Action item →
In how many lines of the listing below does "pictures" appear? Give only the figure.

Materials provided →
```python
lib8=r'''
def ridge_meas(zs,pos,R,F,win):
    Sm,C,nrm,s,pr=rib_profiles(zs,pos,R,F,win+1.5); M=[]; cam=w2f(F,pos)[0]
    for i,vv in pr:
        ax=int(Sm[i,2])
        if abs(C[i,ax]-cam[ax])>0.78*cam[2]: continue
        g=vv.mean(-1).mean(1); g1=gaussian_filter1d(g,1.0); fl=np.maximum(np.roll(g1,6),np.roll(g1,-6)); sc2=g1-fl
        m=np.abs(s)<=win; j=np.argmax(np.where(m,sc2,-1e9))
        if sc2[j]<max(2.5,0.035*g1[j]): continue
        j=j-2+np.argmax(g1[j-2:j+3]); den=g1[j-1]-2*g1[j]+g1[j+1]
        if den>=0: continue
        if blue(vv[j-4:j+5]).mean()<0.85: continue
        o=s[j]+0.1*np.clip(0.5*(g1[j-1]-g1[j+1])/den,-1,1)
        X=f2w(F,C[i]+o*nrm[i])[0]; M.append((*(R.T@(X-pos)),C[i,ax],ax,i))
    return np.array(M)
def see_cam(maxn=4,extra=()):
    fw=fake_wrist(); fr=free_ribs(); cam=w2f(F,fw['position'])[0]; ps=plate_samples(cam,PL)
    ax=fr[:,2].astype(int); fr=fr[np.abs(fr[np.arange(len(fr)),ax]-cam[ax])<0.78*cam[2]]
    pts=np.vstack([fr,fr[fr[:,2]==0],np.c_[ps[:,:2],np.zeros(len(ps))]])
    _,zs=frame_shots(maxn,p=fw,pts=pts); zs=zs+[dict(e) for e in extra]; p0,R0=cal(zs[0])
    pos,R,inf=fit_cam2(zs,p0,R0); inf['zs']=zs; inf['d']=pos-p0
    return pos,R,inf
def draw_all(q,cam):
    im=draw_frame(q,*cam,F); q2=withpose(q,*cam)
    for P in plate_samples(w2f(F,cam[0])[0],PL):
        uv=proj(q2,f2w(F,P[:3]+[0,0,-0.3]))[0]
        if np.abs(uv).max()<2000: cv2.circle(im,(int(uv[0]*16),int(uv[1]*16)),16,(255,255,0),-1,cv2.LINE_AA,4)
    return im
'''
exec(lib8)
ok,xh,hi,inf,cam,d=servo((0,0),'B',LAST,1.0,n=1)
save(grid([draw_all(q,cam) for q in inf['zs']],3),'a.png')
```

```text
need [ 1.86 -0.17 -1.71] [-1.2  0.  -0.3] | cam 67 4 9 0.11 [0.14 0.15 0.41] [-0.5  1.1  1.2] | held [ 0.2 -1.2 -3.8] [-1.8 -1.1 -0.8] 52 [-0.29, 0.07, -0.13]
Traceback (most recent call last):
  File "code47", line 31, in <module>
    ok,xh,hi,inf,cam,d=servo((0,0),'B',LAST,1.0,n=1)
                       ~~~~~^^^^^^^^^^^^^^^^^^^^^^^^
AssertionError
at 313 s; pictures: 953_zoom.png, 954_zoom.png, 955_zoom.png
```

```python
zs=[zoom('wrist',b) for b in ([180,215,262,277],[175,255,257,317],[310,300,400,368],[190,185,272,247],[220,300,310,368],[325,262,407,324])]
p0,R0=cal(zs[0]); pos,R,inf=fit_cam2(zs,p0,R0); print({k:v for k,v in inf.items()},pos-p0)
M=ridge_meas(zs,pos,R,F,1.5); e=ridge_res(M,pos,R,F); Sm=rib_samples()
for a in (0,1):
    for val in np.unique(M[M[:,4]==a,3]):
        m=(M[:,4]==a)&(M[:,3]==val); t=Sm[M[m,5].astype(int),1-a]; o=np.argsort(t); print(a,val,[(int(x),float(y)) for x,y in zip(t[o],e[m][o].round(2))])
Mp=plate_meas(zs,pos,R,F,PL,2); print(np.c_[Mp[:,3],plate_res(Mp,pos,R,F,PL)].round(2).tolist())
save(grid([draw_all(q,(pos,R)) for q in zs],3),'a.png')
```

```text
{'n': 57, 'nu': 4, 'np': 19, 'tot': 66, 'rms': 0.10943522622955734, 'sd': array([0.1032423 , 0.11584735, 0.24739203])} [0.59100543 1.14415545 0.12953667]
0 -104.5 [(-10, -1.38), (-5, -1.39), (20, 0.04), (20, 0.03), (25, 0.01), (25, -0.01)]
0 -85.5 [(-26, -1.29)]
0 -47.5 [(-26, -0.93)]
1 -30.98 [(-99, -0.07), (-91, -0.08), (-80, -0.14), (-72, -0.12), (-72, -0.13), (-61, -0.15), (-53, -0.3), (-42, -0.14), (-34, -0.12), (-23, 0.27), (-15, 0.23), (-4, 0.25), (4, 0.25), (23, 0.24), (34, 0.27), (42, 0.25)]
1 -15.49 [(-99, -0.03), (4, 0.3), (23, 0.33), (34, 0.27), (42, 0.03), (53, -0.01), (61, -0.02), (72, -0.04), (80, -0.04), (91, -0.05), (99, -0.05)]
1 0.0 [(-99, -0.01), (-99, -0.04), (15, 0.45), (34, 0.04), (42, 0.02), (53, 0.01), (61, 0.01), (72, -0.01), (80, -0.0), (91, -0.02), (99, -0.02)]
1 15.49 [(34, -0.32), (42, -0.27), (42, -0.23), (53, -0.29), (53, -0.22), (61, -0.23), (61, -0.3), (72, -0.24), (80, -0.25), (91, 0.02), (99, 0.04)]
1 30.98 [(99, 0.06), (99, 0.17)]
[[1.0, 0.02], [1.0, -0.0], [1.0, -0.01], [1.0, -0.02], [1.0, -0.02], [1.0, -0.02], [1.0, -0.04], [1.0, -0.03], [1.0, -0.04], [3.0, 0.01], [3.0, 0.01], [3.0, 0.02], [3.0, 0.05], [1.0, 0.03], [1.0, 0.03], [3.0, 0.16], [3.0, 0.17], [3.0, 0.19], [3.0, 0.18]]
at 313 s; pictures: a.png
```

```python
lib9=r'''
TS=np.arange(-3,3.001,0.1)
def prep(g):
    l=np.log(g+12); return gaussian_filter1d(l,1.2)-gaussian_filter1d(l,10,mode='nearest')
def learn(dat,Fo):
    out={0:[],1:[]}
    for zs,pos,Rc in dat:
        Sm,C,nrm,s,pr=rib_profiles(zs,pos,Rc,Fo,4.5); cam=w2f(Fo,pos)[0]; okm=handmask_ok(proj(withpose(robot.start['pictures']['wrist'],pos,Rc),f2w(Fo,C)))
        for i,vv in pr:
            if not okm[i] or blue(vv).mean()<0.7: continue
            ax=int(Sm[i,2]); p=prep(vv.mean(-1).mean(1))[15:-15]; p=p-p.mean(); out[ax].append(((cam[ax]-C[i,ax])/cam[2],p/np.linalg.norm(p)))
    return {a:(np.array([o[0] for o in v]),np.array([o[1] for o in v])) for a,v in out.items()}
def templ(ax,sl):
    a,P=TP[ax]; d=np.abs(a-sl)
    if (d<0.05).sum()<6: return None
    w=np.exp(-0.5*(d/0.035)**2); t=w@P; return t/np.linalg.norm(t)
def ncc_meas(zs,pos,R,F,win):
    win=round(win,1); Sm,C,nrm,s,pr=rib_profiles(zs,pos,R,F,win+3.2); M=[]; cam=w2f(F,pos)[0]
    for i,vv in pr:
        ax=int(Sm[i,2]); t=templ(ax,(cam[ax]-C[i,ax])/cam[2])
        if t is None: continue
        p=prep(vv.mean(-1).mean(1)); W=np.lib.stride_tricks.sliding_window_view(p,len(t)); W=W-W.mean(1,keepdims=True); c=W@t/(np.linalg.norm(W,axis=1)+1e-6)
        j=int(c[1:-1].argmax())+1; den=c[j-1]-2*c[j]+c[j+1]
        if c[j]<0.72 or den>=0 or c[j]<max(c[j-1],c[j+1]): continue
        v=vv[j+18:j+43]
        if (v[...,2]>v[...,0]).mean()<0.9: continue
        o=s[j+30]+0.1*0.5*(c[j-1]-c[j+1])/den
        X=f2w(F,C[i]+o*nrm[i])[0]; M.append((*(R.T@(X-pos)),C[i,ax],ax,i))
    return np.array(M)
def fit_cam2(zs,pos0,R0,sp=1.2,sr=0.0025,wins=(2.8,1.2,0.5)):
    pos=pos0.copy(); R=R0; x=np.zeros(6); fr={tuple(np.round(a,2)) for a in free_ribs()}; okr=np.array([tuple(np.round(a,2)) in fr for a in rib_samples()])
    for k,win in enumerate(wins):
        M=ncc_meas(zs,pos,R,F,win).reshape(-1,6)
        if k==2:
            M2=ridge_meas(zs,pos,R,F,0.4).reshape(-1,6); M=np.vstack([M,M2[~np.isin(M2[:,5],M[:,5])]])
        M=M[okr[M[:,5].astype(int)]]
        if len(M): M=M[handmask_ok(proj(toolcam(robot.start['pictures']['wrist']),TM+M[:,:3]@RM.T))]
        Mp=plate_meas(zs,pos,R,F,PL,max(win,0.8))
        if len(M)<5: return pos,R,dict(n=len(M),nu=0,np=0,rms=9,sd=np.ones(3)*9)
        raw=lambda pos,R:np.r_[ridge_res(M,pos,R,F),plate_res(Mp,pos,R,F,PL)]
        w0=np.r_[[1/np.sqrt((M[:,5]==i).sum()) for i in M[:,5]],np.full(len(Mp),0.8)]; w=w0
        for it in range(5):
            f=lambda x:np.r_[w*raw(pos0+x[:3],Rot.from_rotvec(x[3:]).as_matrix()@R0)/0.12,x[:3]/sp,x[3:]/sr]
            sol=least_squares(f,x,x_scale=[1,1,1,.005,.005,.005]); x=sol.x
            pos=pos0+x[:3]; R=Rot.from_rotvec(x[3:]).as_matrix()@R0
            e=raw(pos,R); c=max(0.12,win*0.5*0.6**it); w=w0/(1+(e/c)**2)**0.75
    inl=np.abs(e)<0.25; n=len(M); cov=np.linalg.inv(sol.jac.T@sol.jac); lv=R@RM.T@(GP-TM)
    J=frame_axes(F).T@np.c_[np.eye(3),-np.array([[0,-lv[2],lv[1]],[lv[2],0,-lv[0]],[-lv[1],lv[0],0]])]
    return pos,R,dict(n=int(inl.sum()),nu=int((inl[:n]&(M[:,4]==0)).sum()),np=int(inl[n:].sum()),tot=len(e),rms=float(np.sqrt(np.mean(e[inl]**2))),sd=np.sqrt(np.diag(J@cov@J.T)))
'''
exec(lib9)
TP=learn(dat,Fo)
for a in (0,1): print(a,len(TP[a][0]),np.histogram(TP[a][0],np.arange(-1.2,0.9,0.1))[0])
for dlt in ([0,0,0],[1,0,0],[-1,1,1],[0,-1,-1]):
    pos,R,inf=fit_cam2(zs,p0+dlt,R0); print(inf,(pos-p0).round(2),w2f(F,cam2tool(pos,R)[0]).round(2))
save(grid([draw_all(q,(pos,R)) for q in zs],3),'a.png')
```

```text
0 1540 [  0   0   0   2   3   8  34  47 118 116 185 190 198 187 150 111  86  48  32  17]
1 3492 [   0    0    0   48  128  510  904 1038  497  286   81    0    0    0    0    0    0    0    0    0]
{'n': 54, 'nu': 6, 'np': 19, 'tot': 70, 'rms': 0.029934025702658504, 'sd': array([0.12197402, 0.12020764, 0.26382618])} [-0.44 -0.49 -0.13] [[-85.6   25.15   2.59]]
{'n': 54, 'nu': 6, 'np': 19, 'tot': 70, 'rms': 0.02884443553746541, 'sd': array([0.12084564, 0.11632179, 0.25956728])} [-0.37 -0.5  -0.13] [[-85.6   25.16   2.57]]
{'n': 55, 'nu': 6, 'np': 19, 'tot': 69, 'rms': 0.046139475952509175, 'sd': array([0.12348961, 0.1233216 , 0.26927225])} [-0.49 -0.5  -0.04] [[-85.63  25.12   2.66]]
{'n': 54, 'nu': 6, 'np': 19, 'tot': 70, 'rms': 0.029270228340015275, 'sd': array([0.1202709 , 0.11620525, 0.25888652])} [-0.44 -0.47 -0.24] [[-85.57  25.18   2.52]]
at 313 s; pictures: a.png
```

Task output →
5